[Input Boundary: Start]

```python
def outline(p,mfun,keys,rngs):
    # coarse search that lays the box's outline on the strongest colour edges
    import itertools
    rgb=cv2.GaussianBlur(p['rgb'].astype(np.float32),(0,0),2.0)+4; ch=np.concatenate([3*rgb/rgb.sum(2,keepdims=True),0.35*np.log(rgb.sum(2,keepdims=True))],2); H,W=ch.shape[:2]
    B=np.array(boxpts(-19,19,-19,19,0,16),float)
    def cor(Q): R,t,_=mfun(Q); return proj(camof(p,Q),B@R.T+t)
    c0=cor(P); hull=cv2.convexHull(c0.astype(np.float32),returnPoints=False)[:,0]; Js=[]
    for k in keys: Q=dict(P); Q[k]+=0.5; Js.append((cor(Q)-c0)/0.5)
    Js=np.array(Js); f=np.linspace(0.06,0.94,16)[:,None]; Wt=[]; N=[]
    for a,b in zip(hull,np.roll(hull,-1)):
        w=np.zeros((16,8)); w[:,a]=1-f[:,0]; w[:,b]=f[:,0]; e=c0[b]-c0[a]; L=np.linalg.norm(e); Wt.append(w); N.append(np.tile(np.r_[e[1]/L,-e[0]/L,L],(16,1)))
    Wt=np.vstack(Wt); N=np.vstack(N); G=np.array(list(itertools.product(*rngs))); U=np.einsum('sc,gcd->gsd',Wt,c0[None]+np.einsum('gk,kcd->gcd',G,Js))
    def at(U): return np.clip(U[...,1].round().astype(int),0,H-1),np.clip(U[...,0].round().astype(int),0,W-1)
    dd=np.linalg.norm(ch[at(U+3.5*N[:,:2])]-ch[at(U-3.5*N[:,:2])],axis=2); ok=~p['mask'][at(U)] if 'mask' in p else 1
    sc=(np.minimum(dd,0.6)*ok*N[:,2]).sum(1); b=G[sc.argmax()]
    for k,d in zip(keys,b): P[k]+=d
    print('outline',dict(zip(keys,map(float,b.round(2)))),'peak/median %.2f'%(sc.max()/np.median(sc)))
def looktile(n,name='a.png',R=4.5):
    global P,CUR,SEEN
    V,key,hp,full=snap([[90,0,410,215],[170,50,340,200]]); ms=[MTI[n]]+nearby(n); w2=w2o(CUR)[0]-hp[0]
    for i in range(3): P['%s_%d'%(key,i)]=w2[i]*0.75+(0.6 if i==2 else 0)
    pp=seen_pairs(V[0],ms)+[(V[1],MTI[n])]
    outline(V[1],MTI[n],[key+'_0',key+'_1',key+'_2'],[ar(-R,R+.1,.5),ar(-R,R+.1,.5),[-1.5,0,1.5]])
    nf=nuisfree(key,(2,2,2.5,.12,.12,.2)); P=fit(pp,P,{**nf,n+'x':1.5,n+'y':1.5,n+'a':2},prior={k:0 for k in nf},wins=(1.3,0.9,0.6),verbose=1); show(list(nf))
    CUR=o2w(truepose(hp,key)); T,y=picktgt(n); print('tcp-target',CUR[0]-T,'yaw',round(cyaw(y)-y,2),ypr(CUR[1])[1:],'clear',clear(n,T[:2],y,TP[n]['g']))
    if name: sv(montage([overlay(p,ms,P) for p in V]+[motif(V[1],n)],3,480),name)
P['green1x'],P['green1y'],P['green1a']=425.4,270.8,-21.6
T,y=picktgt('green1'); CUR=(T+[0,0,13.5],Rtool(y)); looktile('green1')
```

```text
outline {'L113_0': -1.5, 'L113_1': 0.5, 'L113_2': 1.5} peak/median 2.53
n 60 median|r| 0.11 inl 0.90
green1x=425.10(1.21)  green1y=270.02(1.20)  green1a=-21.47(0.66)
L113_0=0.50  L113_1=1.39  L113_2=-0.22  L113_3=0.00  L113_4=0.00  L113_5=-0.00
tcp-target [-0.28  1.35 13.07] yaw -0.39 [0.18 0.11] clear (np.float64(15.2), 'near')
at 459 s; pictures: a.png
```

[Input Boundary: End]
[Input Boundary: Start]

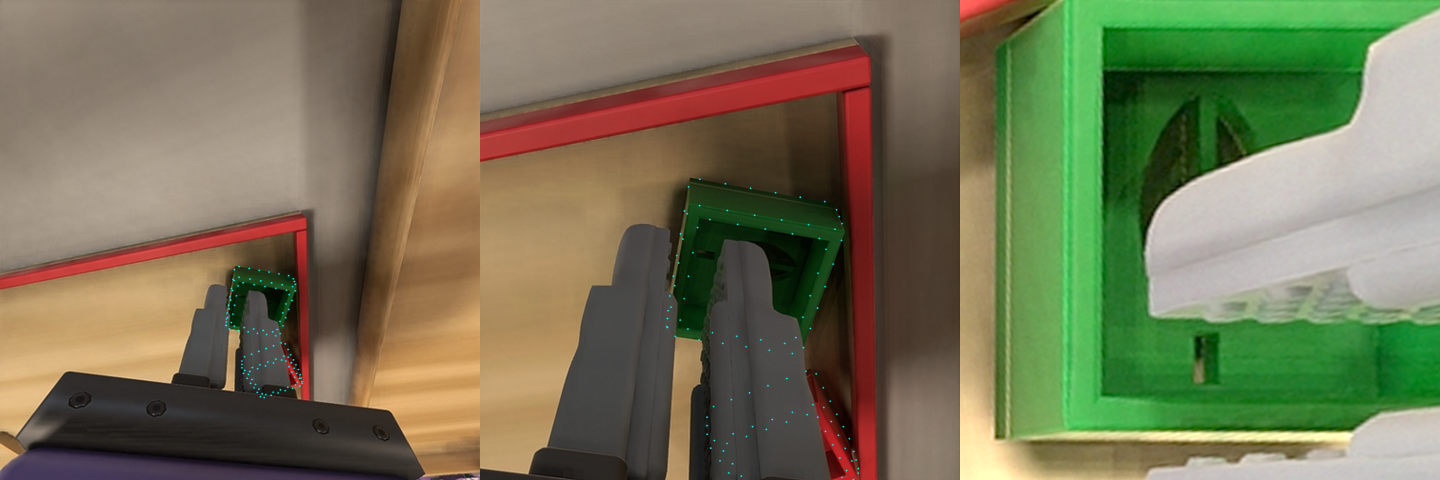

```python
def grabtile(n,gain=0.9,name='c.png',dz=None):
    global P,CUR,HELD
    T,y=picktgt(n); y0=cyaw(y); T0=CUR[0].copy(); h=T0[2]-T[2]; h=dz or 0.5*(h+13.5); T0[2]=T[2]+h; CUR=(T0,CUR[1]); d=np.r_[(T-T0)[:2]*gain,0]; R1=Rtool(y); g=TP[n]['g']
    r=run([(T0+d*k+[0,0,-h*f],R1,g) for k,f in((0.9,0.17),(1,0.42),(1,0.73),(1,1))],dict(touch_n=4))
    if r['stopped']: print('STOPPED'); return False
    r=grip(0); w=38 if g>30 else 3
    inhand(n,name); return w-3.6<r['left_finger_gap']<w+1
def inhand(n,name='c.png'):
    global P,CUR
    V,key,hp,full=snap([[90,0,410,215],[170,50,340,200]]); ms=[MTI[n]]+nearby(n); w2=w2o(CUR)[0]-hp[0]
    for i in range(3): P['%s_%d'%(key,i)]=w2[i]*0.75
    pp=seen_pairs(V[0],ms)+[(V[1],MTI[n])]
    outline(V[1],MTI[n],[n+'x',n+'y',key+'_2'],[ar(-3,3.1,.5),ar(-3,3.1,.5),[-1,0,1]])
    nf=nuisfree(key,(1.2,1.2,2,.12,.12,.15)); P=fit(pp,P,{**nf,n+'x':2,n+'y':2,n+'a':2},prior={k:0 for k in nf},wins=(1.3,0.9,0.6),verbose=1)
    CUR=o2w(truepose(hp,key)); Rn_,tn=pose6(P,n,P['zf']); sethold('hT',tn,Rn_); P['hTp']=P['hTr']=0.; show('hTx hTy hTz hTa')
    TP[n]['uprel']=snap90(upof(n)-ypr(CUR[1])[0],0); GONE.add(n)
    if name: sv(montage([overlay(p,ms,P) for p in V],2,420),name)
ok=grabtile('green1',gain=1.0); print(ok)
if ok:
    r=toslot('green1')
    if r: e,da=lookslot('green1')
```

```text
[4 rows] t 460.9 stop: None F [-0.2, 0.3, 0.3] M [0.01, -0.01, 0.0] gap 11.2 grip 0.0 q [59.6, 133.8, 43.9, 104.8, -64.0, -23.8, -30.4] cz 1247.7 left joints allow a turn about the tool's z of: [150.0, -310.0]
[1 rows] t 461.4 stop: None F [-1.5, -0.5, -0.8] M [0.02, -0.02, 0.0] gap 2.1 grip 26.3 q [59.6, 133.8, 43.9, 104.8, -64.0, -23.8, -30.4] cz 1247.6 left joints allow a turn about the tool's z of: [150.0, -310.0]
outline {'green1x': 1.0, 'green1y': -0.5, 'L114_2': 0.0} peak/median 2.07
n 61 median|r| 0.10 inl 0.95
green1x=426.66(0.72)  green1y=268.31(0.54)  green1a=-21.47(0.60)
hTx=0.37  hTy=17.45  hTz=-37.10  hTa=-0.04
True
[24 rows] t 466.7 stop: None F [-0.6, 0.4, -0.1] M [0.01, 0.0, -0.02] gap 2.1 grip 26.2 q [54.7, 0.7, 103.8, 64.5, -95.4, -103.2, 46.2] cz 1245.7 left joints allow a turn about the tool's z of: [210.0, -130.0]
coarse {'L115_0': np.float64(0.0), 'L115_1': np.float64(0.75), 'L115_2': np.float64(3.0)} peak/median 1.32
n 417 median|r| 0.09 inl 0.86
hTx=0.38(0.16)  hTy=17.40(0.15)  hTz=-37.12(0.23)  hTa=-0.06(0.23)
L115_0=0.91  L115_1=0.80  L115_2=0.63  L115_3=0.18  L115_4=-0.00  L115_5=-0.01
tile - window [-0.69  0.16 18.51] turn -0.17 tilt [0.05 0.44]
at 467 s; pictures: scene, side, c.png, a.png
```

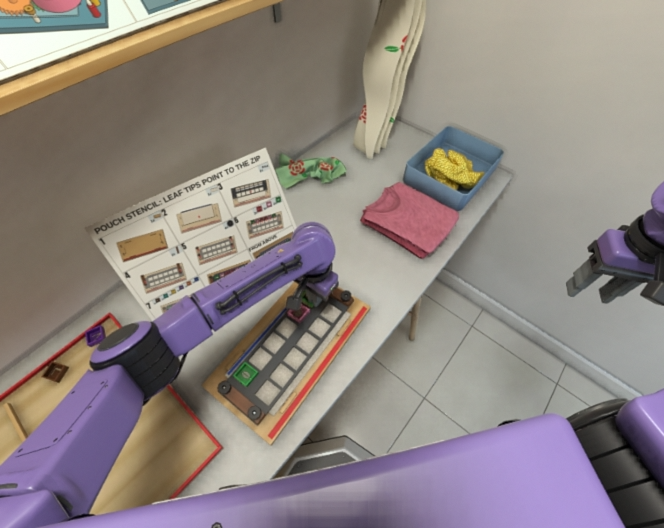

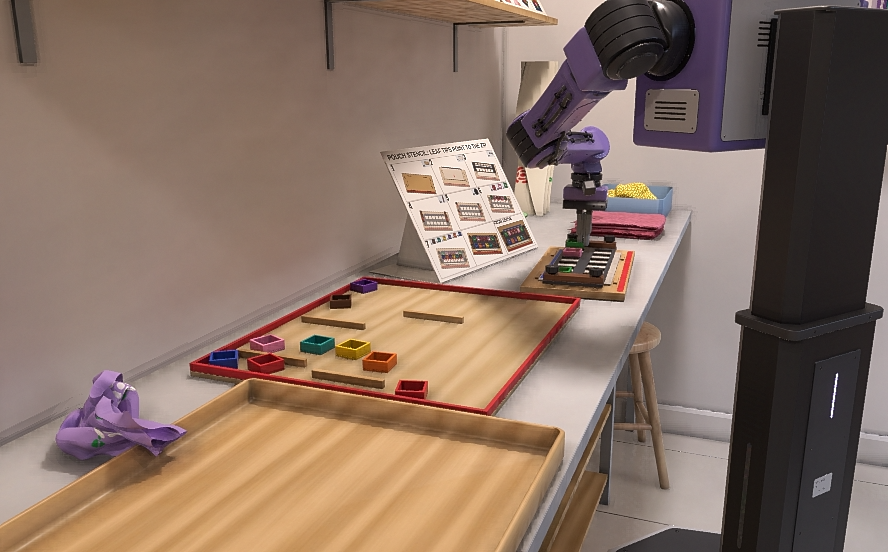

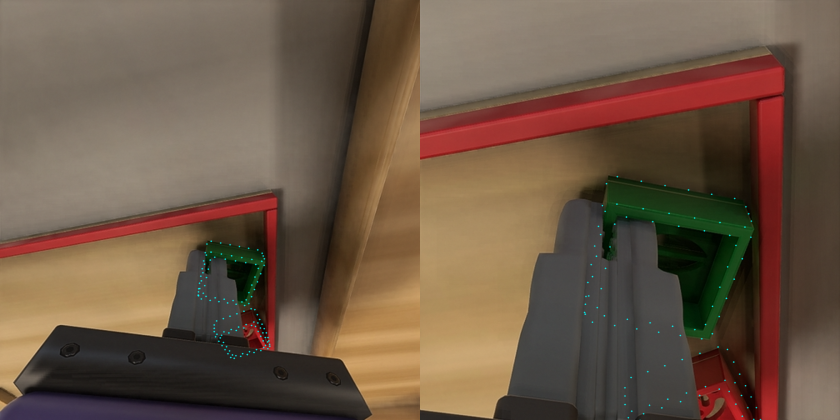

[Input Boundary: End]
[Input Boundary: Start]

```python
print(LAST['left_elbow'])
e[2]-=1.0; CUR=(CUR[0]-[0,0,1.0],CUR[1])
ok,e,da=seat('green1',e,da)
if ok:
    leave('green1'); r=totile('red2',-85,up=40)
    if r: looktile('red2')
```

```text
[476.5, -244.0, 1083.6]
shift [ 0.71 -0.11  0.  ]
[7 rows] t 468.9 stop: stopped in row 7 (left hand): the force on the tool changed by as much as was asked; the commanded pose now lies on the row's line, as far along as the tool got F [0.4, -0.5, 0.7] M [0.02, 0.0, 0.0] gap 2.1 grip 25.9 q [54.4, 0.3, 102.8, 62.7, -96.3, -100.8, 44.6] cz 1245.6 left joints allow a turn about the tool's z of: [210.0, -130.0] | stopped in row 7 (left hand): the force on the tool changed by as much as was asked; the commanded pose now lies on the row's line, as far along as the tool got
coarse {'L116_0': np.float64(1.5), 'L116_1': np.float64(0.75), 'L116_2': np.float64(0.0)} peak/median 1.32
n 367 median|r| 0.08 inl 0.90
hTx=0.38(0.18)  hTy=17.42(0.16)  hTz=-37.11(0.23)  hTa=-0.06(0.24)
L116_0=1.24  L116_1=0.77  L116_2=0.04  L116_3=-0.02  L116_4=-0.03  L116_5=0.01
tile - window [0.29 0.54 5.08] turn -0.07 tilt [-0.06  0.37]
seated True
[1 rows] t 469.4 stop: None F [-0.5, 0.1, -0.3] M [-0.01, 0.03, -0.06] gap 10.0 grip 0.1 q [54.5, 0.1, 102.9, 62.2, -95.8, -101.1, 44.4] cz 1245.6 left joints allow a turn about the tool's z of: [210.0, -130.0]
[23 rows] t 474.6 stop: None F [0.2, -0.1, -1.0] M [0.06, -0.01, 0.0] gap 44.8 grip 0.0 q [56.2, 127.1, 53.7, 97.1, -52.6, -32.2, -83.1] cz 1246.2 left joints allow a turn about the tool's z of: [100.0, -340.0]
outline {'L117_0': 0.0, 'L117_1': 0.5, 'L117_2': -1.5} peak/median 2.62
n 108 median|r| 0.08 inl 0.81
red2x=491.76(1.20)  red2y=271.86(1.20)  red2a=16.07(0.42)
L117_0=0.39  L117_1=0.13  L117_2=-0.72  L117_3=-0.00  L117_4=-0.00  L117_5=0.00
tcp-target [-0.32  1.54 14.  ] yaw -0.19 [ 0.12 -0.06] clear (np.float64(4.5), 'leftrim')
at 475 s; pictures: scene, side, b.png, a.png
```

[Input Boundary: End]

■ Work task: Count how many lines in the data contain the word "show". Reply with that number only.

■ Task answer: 2